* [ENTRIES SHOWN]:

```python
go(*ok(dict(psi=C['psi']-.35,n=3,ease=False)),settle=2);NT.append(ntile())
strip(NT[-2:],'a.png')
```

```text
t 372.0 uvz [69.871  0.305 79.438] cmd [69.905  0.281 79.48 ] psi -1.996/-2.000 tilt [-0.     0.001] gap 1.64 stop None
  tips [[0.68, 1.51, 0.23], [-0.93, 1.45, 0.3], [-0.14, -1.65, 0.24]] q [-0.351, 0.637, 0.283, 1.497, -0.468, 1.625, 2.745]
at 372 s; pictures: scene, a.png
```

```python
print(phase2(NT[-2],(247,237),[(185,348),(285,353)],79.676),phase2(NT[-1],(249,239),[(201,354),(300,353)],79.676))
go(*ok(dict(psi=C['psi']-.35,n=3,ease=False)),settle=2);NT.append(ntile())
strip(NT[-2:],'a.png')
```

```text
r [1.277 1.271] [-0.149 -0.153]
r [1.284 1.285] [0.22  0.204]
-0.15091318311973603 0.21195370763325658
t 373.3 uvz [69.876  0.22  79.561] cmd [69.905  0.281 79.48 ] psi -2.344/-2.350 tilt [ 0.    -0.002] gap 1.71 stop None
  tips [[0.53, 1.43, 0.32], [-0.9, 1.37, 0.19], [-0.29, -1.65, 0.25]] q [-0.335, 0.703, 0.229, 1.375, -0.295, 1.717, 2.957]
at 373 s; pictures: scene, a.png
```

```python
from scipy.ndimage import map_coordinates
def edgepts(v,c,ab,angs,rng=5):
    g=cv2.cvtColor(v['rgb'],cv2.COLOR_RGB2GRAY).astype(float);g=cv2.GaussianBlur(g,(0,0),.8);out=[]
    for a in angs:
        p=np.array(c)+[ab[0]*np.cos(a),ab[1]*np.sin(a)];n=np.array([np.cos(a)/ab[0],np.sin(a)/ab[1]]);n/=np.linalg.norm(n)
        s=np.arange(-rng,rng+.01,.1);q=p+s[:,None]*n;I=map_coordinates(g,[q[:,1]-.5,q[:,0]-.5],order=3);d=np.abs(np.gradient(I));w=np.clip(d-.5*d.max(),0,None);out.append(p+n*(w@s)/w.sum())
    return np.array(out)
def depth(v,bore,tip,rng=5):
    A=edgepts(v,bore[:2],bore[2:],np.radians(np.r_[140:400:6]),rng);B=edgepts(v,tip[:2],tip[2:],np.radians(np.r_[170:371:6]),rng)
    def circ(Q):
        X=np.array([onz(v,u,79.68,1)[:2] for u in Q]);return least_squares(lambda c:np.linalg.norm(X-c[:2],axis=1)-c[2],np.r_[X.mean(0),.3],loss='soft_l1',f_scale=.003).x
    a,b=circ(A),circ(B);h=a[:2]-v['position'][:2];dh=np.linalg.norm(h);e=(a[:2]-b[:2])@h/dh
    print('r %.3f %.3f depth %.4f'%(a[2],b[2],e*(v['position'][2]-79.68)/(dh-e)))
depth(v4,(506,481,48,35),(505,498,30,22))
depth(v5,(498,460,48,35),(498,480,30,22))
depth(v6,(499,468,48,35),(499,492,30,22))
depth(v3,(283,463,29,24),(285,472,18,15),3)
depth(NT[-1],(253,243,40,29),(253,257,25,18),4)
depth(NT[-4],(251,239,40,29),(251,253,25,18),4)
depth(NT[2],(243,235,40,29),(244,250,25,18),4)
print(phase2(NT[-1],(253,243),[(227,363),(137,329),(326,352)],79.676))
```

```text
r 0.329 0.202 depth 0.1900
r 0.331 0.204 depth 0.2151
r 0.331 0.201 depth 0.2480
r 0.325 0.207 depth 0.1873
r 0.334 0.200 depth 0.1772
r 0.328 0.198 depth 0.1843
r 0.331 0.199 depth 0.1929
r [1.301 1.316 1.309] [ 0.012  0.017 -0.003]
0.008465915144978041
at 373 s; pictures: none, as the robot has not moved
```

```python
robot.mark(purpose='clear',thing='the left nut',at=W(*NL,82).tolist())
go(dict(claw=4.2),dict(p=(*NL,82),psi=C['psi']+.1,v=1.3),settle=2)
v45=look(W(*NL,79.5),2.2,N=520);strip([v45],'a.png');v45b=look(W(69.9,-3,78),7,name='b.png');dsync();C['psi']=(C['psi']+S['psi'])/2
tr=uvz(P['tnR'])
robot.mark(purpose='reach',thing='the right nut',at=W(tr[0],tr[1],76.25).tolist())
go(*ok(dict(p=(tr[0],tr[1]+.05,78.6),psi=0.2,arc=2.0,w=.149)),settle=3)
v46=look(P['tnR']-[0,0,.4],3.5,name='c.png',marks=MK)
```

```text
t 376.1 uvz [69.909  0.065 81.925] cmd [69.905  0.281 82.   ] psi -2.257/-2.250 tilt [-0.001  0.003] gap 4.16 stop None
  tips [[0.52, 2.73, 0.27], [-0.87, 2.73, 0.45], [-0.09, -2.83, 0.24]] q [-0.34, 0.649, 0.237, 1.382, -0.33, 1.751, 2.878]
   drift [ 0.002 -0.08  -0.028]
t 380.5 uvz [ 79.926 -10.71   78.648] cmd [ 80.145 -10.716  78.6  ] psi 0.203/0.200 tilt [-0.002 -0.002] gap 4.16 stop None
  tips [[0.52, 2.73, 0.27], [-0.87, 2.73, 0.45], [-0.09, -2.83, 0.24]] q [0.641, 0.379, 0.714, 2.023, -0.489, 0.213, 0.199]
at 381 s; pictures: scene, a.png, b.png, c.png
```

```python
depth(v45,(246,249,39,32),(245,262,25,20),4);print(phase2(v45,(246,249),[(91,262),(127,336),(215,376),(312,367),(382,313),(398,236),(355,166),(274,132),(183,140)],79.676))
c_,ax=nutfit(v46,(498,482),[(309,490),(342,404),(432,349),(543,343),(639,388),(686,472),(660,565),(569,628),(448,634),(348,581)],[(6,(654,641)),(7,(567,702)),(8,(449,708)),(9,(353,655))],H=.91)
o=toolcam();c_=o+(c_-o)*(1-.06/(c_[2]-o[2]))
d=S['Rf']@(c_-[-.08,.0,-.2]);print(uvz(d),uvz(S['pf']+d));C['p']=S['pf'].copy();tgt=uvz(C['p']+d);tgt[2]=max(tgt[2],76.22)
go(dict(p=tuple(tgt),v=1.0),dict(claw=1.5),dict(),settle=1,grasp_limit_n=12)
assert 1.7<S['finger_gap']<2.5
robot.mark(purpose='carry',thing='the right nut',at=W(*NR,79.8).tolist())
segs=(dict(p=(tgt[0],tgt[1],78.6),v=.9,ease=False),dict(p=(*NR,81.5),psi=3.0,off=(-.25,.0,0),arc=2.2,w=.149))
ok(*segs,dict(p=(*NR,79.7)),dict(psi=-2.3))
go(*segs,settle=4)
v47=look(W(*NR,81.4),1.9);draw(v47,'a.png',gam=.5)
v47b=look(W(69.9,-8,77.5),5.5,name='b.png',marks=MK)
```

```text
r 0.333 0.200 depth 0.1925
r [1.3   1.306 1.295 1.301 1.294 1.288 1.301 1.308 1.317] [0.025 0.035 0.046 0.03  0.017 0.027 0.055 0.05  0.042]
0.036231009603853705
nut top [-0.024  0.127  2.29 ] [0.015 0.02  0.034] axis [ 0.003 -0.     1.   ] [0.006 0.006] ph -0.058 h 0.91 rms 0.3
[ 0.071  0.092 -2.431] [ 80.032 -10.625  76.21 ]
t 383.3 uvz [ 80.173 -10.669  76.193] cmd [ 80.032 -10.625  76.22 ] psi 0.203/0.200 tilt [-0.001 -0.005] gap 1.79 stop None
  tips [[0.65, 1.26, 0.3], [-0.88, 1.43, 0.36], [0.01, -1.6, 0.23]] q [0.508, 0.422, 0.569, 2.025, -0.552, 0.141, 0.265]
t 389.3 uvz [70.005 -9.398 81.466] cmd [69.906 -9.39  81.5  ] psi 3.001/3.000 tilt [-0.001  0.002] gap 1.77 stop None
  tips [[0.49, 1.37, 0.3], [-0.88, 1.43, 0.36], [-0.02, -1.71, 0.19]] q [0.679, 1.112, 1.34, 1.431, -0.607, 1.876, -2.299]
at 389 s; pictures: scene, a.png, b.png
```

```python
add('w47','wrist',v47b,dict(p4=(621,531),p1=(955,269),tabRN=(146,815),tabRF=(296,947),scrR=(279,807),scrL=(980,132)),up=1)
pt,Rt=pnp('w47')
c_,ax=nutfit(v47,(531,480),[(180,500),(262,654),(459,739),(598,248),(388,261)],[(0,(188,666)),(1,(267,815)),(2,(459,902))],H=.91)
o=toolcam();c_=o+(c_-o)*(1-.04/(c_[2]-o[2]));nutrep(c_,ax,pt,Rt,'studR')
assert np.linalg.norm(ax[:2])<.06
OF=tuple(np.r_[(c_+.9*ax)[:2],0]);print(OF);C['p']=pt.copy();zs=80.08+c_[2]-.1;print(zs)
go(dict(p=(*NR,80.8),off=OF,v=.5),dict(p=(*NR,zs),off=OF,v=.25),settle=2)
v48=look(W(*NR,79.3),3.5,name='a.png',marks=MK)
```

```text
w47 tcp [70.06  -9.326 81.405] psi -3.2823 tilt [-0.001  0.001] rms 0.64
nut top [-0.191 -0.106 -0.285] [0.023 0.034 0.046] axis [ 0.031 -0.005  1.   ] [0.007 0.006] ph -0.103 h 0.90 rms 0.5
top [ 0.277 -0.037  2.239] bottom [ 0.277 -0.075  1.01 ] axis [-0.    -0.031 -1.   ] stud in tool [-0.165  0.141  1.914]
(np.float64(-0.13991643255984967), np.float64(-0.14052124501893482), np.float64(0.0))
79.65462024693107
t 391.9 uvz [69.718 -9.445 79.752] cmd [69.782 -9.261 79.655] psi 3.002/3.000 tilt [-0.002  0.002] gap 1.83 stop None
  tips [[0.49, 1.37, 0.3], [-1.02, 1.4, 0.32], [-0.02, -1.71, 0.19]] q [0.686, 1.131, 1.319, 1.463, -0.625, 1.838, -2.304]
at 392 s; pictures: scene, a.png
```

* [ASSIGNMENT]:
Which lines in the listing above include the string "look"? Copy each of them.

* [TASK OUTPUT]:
v45=look(W(*NL,79.5),2.2,N=520);strip([v45],'a.png');v45b=look(W(69.9,-3,78),7,name='b.png');dsync();C['psi']=(C['psi']+S['psi'])/2
v46=look(P['tnR']-[0,0,.4],3.5,name='c.png',marks=MK)
v47=look(W(*NR,81.4),1.9);draw(v47,'a.png',gam=.5)
v47b=look(W(69.9,-8,77.5),5.5,name='b.png',marks=MK)
v48=look(W(*NR,79.3),3.5,name='a.png',marks=MK)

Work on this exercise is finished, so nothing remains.